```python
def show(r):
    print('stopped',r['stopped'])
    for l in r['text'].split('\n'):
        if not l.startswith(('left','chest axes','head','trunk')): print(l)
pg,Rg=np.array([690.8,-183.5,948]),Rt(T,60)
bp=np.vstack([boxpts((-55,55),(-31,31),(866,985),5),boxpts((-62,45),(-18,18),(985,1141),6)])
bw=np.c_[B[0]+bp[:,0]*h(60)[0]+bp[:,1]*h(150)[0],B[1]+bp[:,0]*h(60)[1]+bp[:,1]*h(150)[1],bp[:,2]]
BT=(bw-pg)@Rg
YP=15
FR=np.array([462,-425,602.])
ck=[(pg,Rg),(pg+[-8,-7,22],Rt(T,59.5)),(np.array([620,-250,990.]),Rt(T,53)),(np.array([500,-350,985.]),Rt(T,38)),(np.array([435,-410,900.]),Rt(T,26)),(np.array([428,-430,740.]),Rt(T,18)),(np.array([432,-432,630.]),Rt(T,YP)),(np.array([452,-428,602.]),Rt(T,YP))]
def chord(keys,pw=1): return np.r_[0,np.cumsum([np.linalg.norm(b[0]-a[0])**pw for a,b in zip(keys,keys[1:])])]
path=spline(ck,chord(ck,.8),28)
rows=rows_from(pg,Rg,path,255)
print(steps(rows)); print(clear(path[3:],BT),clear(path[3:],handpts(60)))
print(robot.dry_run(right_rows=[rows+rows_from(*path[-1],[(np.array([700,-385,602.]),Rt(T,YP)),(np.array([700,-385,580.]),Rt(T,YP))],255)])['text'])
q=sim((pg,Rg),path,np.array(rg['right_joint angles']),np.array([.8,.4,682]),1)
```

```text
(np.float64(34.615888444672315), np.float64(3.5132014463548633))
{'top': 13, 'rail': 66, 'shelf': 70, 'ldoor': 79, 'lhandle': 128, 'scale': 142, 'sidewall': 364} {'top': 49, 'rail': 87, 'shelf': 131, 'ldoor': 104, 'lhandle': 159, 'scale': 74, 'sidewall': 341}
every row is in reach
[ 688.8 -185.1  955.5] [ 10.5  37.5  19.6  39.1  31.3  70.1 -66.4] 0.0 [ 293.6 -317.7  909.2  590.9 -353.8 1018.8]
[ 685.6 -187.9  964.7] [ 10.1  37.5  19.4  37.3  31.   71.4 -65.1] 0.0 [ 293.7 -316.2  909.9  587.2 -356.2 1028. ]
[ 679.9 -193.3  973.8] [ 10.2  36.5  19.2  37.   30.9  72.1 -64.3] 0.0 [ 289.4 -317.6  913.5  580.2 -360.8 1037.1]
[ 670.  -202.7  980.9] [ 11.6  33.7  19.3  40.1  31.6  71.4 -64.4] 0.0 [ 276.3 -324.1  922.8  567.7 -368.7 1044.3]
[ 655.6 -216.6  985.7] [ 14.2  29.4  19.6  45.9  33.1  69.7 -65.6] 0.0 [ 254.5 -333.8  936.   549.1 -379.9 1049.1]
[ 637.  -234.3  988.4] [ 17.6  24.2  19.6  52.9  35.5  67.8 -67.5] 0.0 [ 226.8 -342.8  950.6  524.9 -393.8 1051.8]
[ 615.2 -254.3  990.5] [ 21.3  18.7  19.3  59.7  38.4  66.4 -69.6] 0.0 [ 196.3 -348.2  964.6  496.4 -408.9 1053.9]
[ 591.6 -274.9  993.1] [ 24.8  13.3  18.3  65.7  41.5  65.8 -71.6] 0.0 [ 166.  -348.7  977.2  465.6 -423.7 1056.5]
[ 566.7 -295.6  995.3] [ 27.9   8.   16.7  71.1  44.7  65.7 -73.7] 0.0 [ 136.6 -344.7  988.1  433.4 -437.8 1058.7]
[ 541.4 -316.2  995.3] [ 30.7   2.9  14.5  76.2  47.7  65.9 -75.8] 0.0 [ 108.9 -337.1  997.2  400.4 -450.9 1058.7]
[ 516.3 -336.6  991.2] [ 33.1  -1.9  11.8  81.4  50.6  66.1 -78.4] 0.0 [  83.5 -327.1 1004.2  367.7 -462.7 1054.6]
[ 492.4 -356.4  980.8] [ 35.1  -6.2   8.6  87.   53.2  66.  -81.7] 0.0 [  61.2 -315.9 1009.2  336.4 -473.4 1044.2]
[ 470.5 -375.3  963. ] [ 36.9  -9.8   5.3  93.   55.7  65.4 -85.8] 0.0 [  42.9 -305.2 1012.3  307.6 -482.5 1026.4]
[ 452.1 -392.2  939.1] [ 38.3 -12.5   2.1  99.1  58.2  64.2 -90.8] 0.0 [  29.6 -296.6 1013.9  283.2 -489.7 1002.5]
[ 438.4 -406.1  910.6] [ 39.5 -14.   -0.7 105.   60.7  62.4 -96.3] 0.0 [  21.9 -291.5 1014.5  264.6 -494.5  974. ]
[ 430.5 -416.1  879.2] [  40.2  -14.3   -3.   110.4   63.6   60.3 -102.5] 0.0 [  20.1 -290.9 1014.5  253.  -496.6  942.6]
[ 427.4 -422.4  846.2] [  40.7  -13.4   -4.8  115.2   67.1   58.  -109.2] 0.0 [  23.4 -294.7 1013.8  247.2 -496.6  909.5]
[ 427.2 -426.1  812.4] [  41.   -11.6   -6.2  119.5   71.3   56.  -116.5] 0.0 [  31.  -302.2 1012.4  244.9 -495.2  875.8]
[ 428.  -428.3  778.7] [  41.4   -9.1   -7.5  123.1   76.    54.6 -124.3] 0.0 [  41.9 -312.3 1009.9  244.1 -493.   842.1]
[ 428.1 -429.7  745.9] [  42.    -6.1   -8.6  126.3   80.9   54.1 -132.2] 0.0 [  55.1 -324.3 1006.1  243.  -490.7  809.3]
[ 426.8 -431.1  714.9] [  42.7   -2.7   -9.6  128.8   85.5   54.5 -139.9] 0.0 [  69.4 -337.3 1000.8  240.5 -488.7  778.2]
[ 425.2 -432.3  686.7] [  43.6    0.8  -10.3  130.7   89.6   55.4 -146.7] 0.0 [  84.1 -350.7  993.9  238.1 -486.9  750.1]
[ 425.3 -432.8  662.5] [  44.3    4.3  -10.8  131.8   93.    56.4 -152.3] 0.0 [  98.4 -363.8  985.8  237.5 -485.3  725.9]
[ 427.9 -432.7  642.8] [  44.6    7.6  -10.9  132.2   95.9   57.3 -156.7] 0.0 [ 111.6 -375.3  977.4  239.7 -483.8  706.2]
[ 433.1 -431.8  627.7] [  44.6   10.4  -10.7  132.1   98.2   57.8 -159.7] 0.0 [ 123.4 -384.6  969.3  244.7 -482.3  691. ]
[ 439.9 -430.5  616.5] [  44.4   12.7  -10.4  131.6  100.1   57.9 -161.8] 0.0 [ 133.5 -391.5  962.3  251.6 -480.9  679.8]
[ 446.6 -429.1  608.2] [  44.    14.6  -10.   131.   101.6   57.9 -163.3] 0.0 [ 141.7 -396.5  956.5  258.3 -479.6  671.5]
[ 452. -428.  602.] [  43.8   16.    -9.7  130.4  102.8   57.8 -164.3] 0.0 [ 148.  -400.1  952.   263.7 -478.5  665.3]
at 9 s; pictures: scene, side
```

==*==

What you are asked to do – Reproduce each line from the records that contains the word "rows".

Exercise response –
rows=rows_from(pg,Rg,path,255)
print(steps(rows)); print(clear(path[3:],BT),clear(path[3:],handpts(60)))
print(robot.dry_run(right_rows=[rows+rows_from(*path[-1],[(np.array([700,-385,602.]),Rt(T,YP)),(np.array([700,-385,580.]),Rt(T,YP))],255)])['text'])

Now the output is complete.